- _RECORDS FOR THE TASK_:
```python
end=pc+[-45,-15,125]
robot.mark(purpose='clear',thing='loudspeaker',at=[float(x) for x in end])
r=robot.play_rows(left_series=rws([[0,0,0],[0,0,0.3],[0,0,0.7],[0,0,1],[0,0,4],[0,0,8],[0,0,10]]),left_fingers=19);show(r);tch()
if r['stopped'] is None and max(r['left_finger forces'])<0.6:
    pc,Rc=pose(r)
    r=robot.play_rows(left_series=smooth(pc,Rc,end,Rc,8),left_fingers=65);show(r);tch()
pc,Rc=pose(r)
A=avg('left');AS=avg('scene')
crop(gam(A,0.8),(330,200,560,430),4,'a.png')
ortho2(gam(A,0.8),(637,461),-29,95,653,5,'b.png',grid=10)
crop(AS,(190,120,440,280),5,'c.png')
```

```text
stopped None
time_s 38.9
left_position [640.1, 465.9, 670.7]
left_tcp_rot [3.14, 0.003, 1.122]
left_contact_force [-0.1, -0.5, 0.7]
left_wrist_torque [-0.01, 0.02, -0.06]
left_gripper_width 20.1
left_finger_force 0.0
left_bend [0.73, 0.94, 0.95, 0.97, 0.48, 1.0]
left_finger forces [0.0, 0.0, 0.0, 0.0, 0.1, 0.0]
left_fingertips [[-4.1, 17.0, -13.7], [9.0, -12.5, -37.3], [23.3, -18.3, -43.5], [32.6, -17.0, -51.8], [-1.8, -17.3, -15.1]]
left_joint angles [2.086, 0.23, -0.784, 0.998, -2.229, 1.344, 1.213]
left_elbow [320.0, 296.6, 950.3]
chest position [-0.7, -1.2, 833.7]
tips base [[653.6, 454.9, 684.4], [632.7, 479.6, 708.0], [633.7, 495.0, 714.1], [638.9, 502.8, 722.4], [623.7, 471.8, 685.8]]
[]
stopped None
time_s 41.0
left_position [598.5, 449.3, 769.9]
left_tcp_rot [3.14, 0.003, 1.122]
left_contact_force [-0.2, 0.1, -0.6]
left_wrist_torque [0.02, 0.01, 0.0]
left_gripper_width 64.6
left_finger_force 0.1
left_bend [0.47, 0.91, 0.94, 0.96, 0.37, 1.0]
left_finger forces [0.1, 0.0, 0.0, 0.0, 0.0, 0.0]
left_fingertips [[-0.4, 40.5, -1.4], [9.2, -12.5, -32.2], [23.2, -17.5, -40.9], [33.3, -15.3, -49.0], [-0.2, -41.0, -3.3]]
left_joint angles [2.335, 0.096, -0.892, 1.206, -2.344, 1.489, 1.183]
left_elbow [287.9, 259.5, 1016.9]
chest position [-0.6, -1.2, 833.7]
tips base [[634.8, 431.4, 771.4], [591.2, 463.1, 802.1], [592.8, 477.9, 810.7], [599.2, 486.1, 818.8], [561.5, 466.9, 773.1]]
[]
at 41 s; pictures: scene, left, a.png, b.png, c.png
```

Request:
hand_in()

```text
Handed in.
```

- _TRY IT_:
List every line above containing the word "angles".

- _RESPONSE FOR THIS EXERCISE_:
left_joint angles [2.086, 0.23, -0.784, 0.998, -2.229, 1.344, 1.213]
left_joint angles [2.335, 0.096, -0.892, 1.206, -2.344, 1.489, 1.183]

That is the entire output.